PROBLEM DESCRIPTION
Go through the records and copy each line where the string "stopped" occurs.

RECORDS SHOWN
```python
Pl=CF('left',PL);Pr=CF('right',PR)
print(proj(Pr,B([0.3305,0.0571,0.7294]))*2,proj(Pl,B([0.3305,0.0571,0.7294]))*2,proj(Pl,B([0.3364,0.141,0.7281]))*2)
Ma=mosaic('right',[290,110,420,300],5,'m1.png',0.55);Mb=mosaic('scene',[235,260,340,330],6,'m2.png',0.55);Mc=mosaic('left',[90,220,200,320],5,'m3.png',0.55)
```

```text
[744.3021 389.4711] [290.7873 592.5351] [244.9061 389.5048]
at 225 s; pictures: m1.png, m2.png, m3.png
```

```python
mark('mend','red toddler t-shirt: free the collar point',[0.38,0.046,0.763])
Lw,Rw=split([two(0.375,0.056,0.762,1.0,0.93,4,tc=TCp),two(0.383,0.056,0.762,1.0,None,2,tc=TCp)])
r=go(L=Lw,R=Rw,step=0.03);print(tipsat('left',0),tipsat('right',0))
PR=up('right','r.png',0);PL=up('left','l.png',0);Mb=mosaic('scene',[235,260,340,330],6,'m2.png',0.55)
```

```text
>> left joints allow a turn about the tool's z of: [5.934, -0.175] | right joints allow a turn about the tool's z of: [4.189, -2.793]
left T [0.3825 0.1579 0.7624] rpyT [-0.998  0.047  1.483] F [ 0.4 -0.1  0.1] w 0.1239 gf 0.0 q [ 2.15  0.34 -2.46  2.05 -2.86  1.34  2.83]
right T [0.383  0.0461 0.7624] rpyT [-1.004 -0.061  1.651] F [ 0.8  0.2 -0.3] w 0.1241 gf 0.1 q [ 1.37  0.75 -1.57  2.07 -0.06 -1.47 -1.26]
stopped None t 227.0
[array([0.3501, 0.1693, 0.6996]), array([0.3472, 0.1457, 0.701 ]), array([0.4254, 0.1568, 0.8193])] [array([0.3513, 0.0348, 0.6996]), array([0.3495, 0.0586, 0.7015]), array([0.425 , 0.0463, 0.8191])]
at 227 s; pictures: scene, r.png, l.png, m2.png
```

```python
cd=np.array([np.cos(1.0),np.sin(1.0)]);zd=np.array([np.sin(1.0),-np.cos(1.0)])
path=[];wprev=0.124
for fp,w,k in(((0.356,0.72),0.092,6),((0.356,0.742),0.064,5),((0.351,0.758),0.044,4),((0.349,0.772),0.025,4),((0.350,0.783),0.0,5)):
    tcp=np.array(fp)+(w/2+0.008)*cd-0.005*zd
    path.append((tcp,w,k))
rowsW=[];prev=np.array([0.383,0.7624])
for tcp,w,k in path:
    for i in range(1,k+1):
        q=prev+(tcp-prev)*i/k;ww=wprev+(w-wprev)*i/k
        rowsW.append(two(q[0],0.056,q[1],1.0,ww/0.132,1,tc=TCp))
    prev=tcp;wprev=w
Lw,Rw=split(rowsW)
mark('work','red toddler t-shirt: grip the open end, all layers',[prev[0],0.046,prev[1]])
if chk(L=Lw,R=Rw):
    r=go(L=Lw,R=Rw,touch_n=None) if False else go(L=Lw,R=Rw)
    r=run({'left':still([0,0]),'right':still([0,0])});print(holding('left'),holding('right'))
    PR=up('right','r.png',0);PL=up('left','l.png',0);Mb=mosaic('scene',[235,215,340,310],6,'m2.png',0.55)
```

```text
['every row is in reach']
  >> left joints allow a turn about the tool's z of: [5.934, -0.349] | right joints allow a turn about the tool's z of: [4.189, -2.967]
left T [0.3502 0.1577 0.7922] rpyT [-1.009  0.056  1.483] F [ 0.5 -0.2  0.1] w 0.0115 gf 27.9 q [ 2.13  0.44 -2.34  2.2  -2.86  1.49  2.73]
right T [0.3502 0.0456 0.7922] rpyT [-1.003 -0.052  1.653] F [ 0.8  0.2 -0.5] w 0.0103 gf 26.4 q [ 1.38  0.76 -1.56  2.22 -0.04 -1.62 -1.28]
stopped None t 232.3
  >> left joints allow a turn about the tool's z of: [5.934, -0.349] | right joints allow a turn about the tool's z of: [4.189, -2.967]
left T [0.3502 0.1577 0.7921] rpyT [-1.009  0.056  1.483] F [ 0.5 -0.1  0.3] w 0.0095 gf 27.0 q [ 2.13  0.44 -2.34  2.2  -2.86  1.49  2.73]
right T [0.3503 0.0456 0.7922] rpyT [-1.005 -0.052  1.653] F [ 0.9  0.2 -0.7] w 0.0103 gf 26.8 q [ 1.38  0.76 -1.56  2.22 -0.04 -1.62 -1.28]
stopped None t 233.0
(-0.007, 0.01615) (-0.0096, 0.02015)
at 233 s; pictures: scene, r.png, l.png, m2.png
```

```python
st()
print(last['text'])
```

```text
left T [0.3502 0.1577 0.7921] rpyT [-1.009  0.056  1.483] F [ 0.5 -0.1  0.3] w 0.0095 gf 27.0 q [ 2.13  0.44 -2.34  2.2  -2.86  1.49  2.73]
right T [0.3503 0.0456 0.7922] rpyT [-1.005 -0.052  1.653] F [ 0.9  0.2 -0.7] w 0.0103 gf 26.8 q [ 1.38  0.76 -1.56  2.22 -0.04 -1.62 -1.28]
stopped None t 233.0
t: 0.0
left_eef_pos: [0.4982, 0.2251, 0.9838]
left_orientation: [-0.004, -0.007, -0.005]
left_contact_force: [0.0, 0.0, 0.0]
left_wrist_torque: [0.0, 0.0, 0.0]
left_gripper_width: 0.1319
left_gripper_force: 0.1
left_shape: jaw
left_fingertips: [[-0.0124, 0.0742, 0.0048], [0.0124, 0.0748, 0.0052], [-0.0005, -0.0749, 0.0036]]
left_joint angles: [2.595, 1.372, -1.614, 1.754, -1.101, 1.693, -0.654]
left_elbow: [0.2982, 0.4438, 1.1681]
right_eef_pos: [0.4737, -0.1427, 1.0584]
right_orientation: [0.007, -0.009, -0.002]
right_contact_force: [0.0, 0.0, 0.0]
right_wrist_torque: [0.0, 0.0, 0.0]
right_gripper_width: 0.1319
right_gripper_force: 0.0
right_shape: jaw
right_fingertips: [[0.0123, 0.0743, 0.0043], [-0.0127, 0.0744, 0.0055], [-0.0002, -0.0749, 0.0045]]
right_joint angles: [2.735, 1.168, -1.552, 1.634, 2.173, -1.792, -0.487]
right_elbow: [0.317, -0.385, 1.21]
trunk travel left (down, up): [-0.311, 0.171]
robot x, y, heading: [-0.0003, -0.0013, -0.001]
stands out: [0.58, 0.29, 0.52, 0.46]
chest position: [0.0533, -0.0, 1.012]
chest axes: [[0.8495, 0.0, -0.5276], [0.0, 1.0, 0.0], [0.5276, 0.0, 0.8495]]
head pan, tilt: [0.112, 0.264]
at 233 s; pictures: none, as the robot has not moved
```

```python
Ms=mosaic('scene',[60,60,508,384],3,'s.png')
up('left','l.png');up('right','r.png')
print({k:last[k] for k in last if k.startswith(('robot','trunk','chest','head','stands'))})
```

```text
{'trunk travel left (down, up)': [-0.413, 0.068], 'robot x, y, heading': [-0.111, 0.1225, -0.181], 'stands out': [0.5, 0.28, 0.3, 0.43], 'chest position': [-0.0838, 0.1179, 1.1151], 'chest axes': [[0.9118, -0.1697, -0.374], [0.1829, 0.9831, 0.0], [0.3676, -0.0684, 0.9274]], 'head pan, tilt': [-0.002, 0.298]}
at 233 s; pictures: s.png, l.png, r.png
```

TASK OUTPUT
stopped None t 227.0
stopped None t 232.3
stopped None t 233.0
stopped None t 233.0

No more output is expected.